The highly toxic chemical intermediate MIC is used at the Bayer CropScience pesticide manufacturing complex in Institute, West Virginia, just to the west of Charleston. An explosion at the complex on August 28, 2008, which fatally injured two workers, occurred within 80 feet of a 37,000-pound capacity storage tank of MIC, the chemical which resulted in thousands of public fatalities when it was suddenly released into the air from a pesticide manufacturing plant in Bhopal, India, in December 1984.

Congress appropriated $600,000 to the CSB for fiscal year (FY) 2010 specifically “for a study by the National Academy of Sciences to examine the use and storage of methyl isocyanate including the feasibility of implementing alternative chemicals or processes and an examination of the cost of alternatives at the Bayer CropScience facility in Institute, West Virginia.” Prior to the Congressional action, Bayer had publicly committed to reducing its inventory of MIC at Institute from approximately 200,000 pounds to 40,000 pounds by discontinuing the production of two MIC-derived pesticides and strengthening inventory controls over its remaining pesticide manufacturing processes.

“Following the Bhopal disaster in 1984, other chemical companies largely phased out the use and bulk storage of MIC due to safety concerns,” said CSB Chairman John Bresland. “The goal of the NAS study is to determine whether further reductions or the elimination of MIC use are achievable at Bayer, and what are the costs of doing so. The study will also lay the foundation for better understanding how chemical companies across the country could adopt inherently safer technologies to protect the public and their workers from chemical accident hazards.”

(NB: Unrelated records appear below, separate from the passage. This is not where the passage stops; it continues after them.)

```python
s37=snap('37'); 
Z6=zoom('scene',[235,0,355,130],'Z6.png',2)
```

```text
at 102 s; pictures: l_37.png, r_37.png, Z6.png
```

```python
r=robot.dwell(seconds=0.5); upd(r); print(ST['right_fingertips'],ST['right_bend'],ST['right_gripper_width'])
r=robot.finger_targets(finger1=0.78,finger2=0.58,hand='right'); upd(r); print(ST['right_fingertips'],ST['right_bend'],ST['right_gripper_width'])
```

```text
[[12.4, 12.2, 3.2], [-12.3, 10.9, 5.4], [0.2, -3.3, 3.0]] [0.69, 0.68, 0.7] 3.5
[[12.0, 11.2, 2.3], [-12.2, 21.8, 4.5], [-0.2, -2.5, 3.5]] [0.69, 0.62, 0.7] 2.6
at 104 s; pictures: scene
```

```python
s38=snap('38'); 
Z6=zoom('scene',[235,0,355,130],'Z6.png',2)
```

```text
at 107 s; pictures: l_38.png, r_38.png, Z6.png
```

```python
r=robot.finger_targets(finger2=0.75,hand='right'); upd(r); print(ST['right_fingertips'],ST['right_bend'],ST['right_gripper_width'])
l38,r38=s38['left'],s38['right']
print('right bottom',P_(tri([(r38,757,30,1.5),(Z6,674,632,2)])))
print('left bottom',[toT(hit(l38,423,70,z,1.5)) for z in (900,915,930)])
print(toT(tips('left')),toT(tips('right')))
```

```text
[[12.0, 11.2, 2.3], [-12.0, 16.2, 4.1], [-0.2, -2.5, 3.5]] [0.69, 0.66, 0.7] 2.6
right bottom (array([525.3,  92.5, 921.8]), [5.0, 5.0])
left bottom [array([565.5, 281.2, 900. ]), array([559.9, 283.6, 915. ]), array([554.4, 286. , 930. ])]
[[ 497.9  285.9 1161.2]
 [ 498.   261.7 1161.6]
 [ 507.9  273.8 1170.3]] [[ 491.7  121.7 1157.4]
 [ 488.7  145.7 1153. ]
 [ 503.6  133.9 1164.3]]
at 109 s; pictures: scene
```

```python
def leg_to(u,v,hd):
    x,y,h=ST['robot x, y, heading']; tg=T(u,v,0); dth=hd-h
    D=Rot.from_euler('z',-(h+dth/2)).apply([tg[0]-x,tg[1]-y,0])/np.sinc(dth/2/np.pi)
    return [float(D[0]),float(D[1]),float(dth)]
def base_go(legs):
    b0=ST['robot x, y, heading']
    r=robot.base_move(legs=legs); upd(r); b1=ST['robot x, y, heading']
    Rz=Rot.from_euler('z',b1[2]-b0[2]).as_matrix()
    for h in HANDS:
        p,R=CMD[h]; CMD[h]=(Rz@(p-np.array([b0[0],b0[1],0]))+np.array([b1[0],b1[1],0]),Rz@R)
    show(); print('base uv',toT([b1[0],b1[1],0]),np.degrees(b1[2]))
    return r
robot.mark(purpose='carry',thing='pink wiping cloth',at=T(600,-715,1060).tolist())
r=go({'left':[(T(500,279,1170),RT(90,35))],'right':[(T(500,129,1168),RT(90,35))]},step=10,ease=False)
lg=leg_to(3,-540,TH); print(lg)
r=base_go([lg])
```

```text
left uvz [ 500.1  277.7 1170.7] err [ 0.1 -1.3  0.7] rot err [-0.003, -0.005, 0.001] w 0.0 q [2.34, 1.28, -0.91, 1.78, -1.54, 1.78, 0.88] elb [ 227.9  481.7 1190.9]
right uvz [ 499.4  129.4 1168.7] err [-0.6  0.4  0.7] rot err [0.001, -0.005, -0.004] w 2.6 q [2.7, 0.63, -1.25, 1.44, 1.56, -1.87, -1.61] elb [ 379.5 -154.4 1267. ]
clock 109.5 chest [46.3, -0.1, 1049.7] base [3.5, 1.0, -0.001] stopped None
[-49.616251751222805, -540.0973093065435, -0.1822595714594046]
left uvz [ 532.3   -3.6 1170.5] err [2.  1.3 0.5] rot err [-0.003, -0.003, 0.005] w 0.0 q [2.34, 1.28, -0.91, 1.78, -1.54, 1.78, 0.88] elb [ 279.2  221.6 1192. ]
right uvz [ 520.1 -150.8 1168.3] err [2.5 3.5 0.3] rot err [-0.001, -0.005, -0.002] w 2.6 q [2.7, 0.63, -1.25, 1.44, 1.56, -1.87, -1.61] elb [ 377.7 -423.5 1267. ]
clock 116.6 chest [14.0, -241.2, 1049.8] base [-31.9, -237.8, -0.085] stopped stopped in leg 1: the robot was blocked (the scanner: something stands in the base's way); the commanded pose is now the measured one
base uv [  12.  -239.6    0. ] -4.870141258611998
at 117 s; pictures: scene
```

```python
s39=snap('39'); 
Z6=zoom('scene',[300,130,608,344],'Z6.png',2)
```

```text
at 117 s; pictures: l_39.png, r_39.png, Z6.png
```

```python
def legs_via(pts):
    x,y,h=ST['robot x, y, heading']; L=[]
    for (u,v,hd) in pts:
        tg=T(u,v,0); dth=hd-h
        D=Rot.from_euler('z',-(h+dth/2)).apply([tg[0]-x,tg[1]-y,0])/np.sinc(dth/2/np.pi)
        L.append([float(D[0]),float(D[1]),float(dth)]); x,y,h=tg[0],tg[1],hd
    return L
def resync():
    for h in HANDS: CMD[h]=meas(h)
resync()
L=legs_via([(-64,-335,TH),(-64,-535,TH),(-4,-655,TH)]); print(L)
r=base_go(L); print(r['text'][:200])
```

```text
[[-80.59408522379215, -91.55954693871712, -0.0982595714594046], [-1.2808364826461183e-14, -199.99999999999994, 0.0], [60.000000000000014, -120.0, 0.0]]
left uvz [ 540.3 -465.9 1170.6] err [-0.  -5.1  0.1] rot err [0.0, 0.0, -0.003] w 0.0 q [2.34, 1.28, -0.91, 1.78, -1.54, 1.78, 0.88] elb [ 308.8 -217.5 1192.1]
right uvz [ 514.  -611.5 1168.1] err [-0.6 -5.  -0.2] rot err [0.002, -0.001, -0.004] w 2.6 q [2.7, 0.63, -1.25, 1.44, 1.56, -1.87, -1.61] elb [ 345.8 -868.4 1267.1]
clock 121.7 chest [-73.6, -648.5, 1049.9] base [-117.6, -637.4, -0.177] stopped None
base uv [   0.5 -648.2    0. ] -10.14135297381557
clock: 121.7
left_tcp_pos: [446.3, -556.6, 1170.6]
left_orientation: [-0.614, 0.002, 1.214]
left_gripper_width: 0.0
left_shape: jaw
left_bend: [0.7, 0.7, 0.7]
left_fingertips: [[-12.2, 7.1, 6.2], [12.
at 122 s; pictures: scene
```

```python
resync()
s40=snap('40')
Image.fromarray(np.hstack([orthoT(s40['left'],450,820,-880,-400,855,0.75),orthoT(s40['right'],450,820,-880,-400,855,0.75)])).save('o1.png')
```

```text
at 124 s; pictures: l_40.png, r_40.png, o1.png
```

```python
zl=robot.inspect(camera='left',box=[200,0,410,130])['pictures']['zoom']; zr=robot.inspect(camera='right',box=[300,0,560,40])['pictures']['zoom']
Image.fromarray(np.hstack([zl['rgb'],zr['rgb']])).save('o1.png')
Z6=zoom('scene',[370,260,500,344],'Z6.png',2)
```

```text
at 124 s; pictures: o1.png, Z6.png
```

Mr. Bresland said that depending on the public comments received and the availability of funding, the CSB could request the NAS to examine additional topics such as the use of hydrofluoric acid (HF) in refinery alkylation processes or chlorine in water treatment. The CSB is currently investigating two releases of toxic HF from U.S. oil refineries in 2009.

A Federal Register notice asks for specific public comments on the proposed study design, the timetable for the study, the appropriate composition of the study panel, and the desirability of examining other chemicals for which inherently safer technology (IST) alternatives have been proposed. Public comments are due to the CSB by May 10.